暗く、どろりと肌にまとわり付く闇の中、生まれた命は牙を剥く。
ユーリックは短剣を右手に握り締め歩いていた。何もするなと言われたが、手持ち無沙汰では心許ない。暗闇の中で精神を保つ為には、己が手の内に武器があるという事が、僅かながらに冷静さを取り戻してくれるというものだ。
「あんま身構えんなよ、言われただろ?最初は暗闇に慣れろって」
前を行くトビは、振り返る事なく言い放った。甘やかすなと叱責されたばかりが、トビの口ぶりは相変わらず穏やかだ。
ただ、いつもと違い、トビの背からは殺伐とした空気が漂った。手合わせの時ですら、トビは穏やかで清涼とした気配を思わせる。
それが今はどうだ。
不穏を思わせる闇の中、拠点とした灯りが遠くなればなるほど、ユーリックはトビを視認するのが難しくなっていた。
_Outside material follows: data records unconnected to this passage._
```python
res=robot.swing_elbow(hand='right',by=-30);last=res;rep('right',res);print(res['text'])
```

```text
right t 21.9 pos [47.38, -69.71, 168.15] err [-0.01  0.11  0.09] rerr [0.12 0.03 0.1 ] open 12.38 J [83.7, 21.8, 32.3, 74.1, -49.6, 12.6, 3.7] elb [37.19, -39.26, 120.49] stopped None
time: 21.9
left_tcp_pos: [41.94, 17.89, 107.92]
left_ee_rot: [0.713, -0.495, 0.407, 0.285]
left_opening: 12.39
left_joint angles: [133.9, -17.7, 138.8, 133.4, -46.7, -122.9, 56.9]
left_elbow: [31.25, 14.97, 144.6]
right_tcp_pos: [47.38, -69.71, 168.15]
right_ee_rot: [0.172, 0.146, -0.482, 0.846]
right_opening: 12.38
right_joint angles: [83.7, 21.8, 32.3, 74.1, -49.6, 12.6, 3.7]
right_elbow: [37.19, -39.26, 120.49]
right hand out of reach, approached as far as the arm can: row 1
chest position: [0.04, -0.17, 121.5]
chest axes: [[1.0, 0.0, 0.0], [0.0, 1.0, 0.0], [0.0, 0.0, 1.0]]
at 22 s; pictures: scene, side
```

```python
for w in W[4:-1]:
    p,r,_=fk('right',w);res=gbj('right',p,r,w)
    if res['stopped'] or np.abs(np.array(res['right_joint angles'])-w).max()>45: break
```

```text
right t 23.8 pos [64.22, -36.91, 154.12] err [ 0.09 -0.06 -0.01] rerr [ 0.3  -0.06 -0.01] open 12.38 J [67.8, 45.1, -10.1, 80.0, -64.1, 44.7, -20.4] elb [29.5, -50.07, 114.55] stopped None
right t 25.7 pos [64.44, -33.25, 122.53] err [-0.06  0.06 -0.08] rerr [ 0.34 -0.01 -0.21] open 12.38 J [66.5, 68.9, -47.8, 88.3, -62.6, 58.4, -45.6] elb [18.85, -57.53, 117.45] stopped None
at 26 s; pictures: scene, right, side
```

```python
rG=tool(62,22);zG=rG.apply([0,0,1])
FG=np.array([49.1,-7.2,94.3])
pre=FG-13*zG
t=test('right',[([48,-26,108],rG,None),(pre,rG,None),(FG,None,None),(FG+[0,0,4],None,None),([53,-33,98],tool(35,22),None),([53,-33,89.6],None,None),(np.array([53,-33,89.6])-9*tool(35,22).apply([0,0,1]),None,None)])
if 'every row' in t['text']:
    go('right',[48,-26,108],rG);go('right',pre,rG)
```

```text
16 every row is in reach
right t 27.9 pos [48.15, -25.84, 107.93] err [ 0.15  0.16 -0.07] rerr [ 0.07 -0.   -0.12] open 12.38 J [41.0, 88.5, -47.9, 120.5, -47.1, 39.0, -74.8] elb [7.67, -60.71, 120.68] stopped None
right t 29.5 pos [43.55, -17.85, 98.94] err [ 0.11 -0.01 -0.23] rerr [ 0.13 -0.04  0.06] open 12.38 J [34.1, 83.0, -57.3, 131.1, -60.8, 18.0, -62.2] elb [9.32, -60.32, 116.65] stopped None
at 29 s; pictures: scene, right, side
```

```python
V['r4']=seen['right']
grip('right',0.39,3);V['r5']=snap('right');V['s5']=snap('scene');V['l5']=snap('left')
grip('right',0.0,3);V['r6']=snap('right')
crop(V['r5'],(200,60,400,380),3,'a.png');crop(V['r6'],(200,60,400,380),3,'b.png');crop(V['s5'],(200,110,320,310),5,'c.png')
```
けれども、前方からはトビの気配だけは嫌でも感じる。それもトビとは思えぬ程の重々しい殺意。
ユーリックが教わってきたのは、闇の紛れ方だ。
トビの手法は、寧ろ己の存在感を露わにしていっと言っても良いだろう。
歩き方も、ザッ――ザッ――、と地に足の裏を擦るように歩いている。
丸で、態と居処を知らせているような――
ヴヴゥ――
突如、獣の唸り声が闇の底から響き渡った。
闇世に紛れる気配は正に闇そのもの。唸り声が一つ始まると、それに続いていくつも声が連なって行く。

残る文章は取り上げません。